Therefore, it would have been prima facie obvious to one of ordinary skill in the art before the effective filing date of the claimed invention to have incorporated the neuron pruning to the method of Claes in view of Guo et al. further in view of Dusonchet et al. because Claes discloses training of a deep learning neural network using morphological features (page 17, line 29; page 29, line 18), and Hu et al. is directed to improving the efficiency of deep learning models (Abstract). Thus, one of ordinary skill in the art would have had a reasonable expectation of success of pruning unimportant neurons in a deep learning neural network model trained on morphological features and would be motivated to do so in order to make the model more efficient.

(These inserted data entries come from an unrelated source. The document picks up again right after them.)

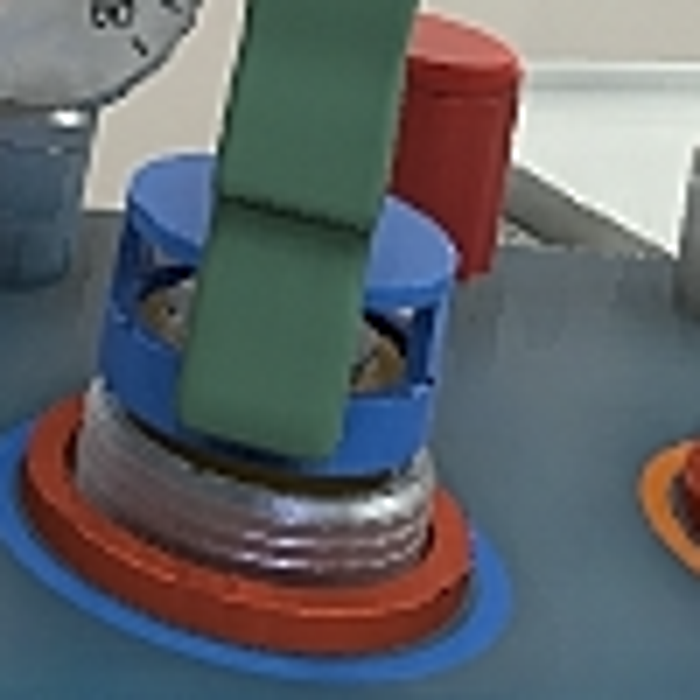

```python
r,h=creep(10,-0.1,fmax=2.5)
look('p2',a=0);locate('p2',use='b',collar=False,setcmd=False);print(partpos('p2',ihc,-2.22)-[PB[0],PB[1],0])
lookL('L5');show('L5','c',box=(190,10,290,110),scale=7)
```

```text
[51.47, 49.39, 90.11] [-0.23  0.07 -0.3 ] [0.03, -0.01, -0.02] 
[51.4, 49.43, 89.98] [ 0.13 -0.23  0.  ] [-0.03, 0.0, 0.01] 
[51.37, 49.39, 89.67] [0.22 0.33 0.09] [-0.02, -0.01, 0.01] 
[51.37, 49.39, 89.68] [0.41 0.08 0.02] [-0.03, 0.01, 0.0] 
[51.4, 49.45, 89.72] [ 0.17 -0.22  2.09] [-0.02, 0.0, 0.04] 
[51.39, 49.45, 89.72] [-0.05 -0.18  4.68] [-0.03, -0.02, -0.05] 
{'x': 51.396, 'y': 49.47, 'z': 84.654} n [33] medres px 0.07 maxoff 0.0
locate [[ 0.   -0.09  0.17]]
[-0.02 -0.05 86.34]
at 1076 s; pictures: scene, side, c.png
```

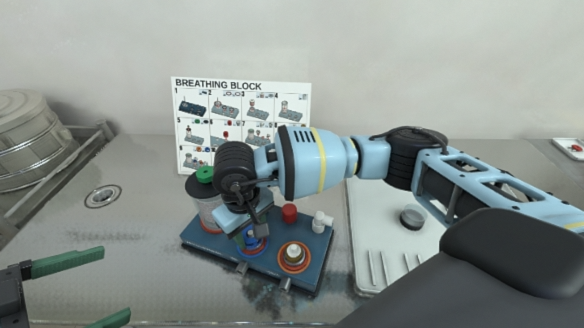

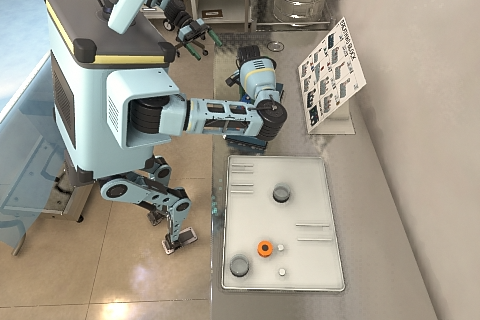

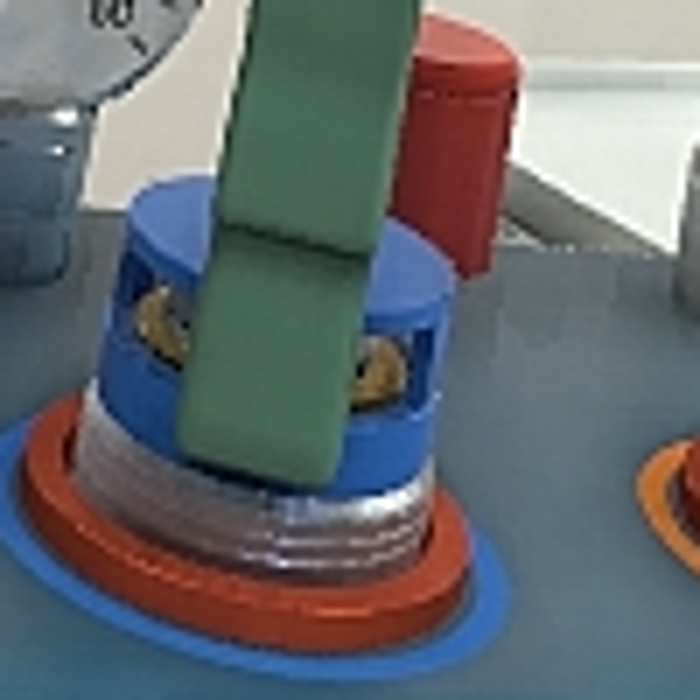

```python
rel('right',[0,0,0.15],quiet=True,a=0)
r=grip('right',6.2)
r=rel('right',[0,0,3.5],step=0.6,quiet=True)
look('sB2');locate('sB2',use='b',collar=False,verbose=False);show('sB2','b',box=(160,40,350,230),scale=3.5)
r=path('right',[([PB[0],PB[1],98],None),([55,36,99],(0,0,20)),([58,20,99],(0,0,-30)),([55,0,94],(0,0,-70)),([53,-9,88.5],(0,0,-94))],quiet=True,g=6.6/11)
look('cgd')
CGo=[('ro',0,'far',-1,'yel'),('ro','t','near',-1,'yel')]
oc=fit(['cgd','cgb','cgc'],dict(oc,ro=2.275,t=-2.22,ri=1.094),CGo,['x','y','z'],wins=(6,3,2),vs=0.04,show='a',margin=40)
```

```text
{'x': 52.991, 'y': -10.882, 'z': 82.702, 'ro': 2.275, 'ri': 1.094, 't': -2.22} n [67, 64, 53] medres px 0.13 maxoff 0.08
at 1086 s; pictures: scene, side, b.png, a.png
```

Regarding claims 2 and 9, the claims are directed to the perturbation subspaces comprising viable genetic modifications that lead to viable phenotypes. Claes teaches the method of claim 1 and the computer program product of claim 8 in view of Guo et al., further in view of Dusonchet et al., and further in view of Hu et al. Claes also teaches ordinating the phenotype space to follow genetically and/or environmentally meaningful directions (page 6, line 32).

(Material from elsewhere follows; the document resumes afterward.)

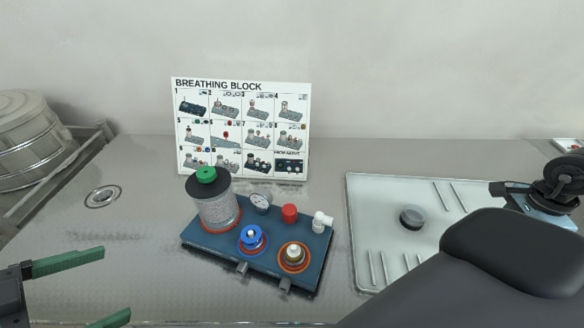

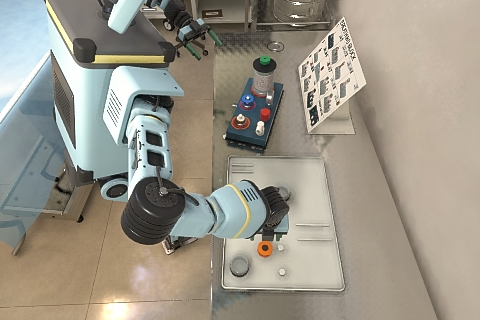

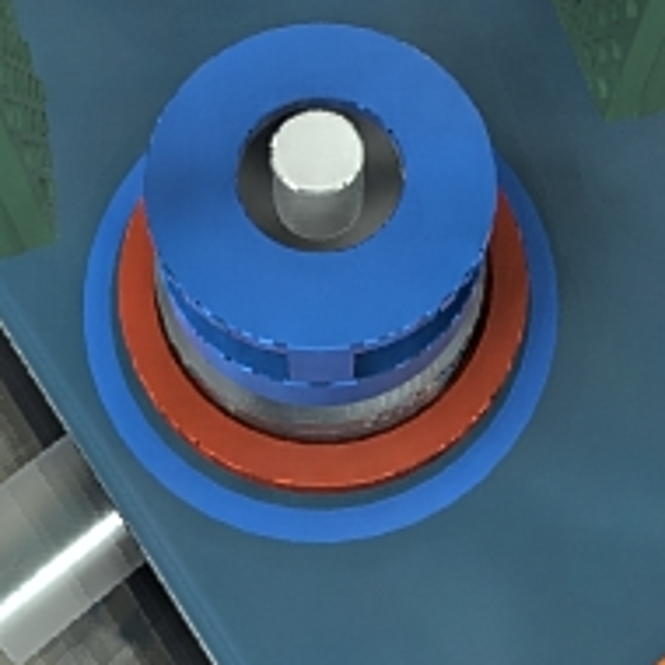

Regarding claims 3 and 10, the claims are directed to the perturbation subspaces exclude unviable genetic modifications that least to non-viable phenotypes. Claes teaches the method of claim 1 and the computer program product of claim 8 in view of Guo et al., further in view of Dusonchet et al., and further in view of Hu et al. Claes also teaches ordinating the phenotype space to follow genetically and/or environmentally meaningful directions (page 6, line 32), which thus excludes modifications that lead to non-viable phenotypes.
Regarding claims 4 and 11, the claims are directed to the perturbation subspaces comprising viable phenotypes for a synthetic biology application and/or product. Claes teaches the method of claim 1 and the computer program product of claim 8 in view of Guo et al., further in view of Dusonchet et al., and further in view of Hu et al. Claes also teaches that the embedding of the phenotype in the phenotype-space allows for the generation of new, synthetic phenotypes (page 6, line 30).

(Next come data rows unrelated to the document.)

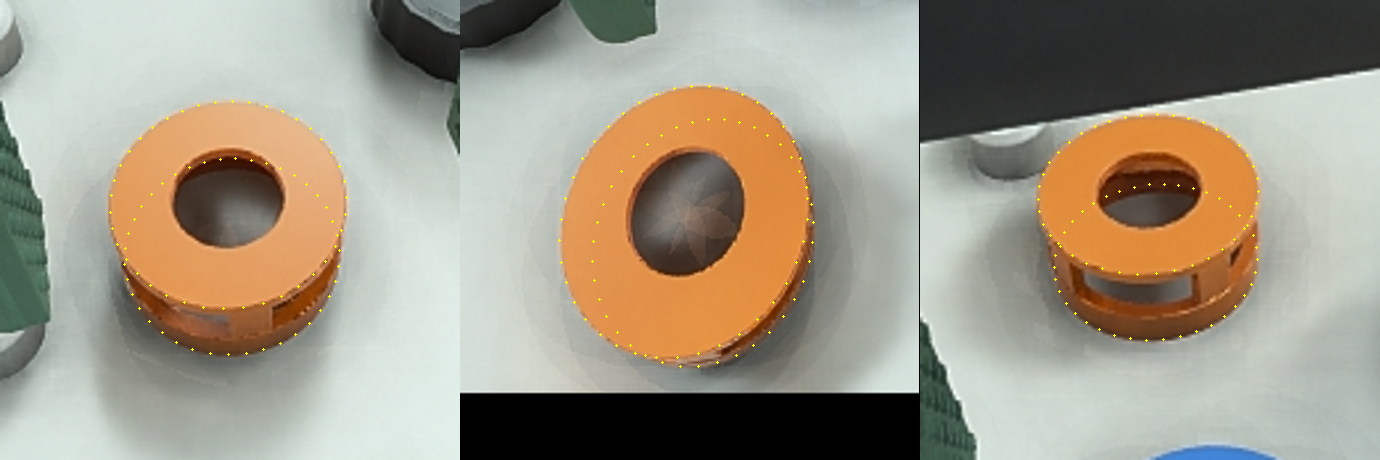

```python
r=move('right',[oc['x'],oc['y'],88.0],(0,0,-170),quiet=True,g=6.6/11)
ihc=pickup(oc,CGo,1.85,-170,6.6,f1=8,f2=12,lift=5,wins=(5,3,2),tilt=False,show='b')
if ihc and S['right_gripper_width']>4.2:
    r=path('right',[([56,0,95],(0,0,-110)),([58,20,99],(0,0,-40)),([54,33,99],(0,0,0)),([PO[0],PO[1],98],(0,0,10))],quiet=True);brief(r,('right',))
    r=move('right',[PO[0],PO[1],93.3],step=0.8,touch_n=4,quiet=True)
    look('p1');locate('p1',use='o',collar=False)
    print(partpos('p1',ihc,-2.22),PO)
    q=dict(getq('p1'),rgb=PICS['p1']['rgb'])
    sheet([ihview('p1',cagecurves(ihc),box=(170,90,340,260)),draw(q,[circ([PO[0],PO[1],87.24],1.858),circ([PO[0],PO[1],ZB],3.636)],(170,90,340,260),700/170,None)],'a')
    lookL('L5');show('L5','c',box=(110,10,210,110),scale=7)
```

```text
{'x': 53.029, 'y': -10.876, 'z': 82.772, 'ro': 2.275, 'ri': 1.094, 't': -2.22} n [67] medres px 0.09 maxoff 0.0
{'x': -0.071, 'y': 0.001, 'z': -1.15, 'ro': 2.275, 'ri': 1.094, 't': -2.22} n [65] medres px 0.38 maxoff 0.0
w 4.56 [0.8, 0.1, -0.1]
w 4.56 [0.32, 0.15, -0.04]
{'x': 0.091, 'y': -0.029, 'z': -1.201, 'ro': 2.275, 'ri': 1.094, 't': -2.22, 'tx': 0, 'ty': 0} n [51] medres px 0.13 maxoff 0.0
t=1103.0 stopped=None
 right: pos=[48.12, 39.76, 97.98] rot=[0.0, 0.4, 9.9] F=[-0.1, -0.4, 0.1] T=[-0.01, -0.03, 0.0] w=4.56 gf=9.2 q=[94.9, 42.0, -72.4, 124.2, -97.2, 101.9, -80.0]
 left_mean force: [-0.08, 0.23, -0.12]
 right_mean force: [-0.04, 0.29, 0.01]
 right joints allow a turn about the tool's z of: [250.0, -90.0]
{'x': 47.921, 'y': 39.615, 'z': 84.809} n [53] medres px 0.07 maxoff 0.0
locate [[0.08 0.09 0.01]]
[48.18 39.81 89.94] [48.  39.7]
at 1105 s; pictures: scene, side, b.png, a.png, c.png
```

Regarding claims 5 and 13, the claims are directed to the genotype-phenotype mapping showing genetic distance between the single genetic modifications and the multiple genetic modifications. Claes teaches the method of claim 1 and the computer program product of claim 8 in view of Guo et al., further in view of Dusonchet et al., and further in view of Hu et al. Claes also teaches a phenotype-space that shows the phenotype is context of other phenotypes by measuring similarities between them using a variety of multivariate distances and angles defined within the phenotype-space (page 27, line 9). Claes also teaches measuring a genetic distance between the genetic modifications (page 15, line 4).
Regarding claims 6 and 14, the claims are directed to the genetic distance and perturbations subspaces being used to select one or more genetic insults as a defined space to engineer cells in synthetic biology applications. Claes teaches the method of claim 5 and the computer program product of claim 13 in view of Guo et al., further in view of Dusonchet et al., and further in view of Hu et al. Claes also teaches a phenotype-space that shows the phenotype is context of other phenotypes by measuring similarities between them using a variety of multivariate distances and angles defined within the phenotype-space (page 27, line 9). Claes also teaches measuring a genetic distance between the genetic modifications (description of Figure 12). Claes also teaches that the embedding of the phenotype in the phenotype-space allows for the generation of new, synthetic phenotypes (page 6, line 30).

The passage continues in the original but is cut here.